The types of wireless communications may include one or more of cellular, Bluetooth, IEEE 802.11 (typically, Wi-Fi), dedicated short range communications (DSRC), two-way satellite (e.g., emergency services), one-way satellite (e.g., receiving digital audio radio broadcasts), AM/FM radio, etc.



FIG. 2 is a schematic drawing of the first vehicle 12 fuel tank 20. The fuel tank 20 includes the sensor 22. The sensor 22, as shown, floats on a fuel top surface 44 of the fuel 42. The fuel sensor 22 detects a level of the fuel 42 and transmits the level to the first vehicle 12 computer 24.


The fuel tank 20 includes a filler neck 46 and a fuel cap 48, and further includes a canister 51 and a ventilation mechanism 52. The fuel tank 20 and the fuel top surface 44 together define a vapor space 50. During refueling, the fuel cap 48 is removed, and the dispensing nozzle 32 of the fuel pump 30 is inserted into the filler neck 46.


During refueling, in the case that the ventilation mechanism 52 is totally or partially blocked, pressure may build up in the vapor space 50. The increased pressure may be detected by the fuel pump 30 sensor 34, triggering an overpressure shut-off.



FIG. 3 is an exemplary graph of a linear refueling operation. After the first time 60 of the refueling operation, which indicates a beginning of the refueling operation, a first portion 64 of a graph of the fuel level 65 increases substantially linearly. The graph of the fuel level 65 represents a fill percentage of the fuel tank 20. The fuel level 65 may increase at a rate reflecting a fuel flow rate into the fuel tank 20 of, e.g., ten gallons per minute. A specified range for the fuel flow rate may be between four gallons per minute and 12 gallons per minute.
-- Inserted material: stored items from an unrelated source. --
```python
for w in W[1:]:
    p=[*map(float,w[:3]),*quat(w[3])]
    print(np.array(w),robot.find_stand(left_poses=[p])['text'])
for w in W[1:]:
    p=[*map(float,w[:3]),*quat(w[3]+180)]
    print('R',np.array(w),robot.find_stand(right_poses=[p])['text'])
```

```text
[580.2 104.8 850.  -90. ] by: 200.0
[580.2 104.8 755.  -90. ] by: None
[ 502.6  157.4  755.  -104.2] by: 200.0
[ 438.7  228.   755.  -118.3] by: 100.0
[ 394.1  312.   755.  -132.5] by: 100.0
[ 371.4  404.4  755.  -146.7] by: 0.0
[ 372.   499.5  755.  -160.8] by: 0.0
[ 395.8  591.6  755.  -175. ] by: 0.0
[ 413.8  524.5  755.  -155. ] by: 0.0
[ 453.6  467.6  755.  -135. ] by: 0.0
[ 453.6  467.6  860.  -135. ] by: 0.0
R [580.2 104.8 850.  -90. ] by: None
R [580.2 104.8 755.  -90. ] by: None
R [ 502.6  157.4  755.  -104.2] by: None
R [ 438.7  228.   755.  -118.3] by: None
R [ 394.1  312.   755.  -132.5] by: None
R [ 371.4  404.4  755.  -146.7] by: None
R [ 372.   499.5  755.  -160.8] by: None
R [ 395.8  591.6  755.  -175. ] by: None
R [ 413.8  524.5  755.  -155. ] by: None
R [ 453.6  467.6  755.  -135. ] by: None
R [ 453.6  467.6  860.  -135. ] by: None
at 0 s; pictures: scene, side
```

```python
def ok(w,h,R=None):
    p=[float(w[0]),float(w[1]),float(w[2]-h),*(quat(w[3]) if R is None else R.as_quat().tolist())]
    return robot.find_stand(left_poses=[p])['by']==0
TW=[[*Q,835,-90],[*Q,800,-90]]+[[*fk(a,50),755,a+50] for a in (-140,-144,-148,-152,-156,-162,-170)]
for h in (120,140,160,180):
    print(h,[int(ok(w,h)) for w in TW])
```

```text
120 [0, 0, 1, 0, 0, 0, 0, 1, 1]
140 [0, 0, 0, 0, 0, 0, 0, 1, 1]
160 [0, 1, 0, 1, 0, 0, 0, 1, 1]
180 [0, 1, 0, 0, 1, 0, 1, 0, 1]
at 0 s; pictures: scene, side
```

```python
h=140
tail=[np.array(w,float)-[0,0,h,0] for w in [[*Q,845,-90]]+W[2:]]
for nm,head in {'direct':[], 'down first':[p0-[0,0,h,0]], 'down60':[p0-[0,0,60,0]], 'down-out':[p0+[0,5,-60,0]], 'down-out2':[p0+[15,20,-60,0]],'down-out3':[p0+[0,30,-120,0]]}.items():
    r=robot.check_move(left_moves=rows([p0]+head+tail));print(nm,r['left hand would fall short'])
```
The fuel level 65 may continue to increase linearly until the fuel tank 20 is full. As further shown in FIG. 3, the graph of the fuel level 65 may include one or more second portions 66 during which the fuel level is substantially constant. As shown in FIG. 3, this may occur when the fuel tank 20 is full. As described above, a fuel tank 20 that is full may be defined as a fuel tank containing at least a fixed percentage of its capacity, for example 98%. The refueling operation has an end time 62. This may be the time that the user or a fuel pump 30 discontinues the refueling operation.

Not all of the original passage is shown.